Обращение левого конструктивизма к орнаменту в этом смысле выглядело многообещающе, позволяло выявить медийный принцип производственного искусства, делающий возможным его коллективное восприятие и соучастие в производстве его продуктов. К сожалению, в условиях разделения труда, интеллектуального и чувственного, осуществление соответствующей эстетико-политической утопии наталкивалось на непреодолимые ограничения и противоречия.

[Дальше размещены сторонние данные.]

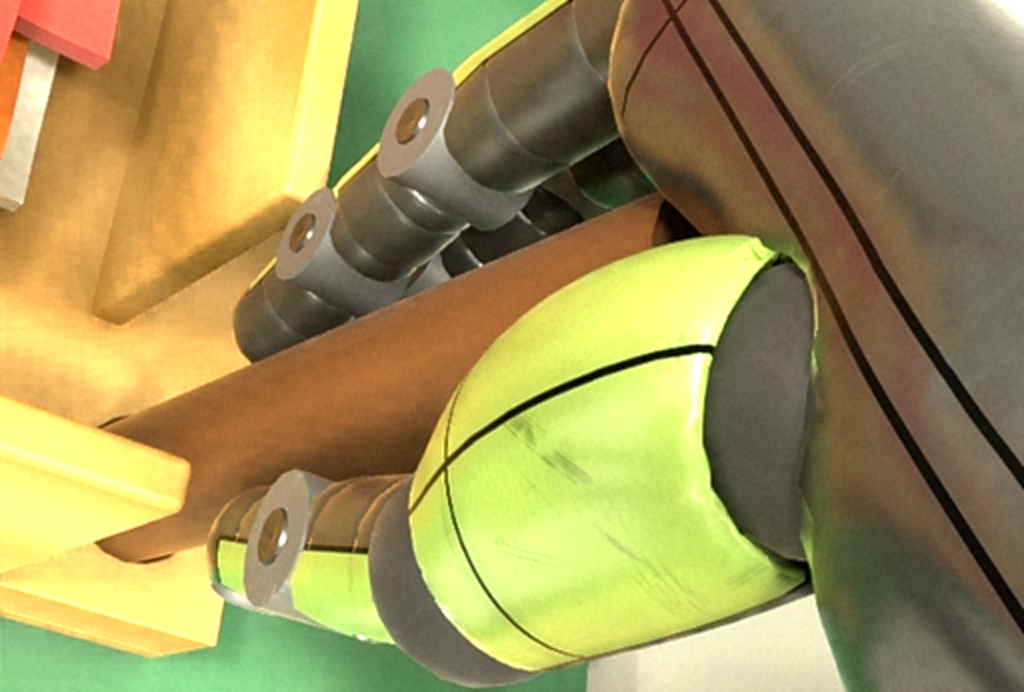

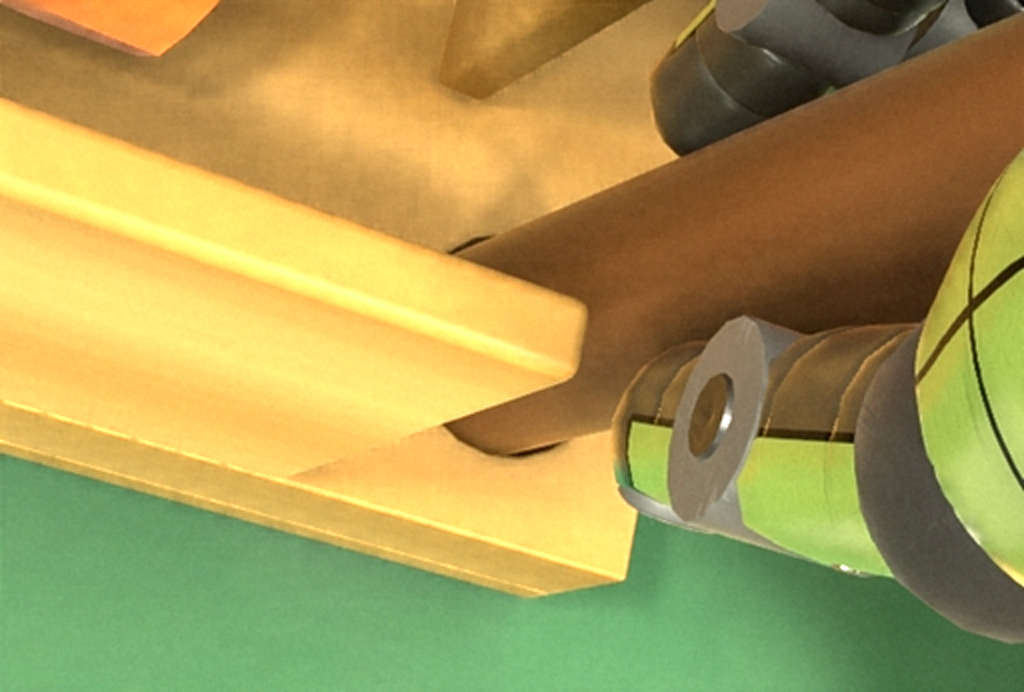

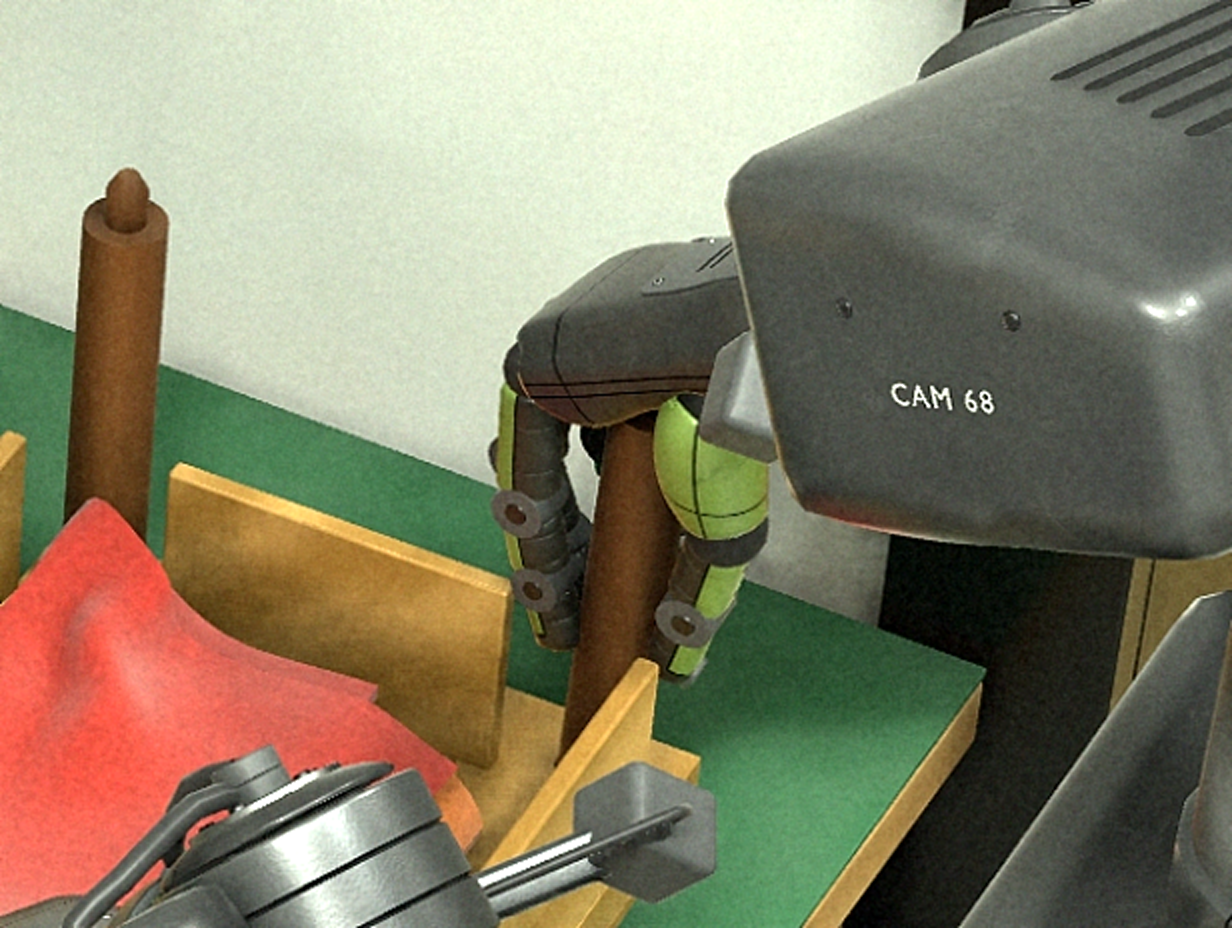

6. Протагонисты русского левого авангарда не столько осознавали себя представителями внешне организованной социальной группы или класса («пролетариата»), выражающими в своем творчестве его чаяния и интересы, сколько стремились открыть упомянутую коллективность «в себе», на уровне способов восприятия и находящихся в их распоряжении средств художественного производства. Художники-авангардисты совсем не обязательно должны были представлять себя при этом «колективными субъектами», носителями «первичных социальных позывов» или агентами «коллективного бессознательного». Речь, скорее, шла об открытии в их произведениях слоя коллективной чувственности и соответствующей альтернативной структуры символического, организованной вокруг коллективно же производимых вещей и отношений, способных одновременно удовлетворять элементарные жизненные потребности и возбуждать неудовлетворимые желания. Применительно к производственной теории известный фрейдовский императив можно было бы переформулировать следующим образом: «Там где было Я, должен стать Пролетариат!»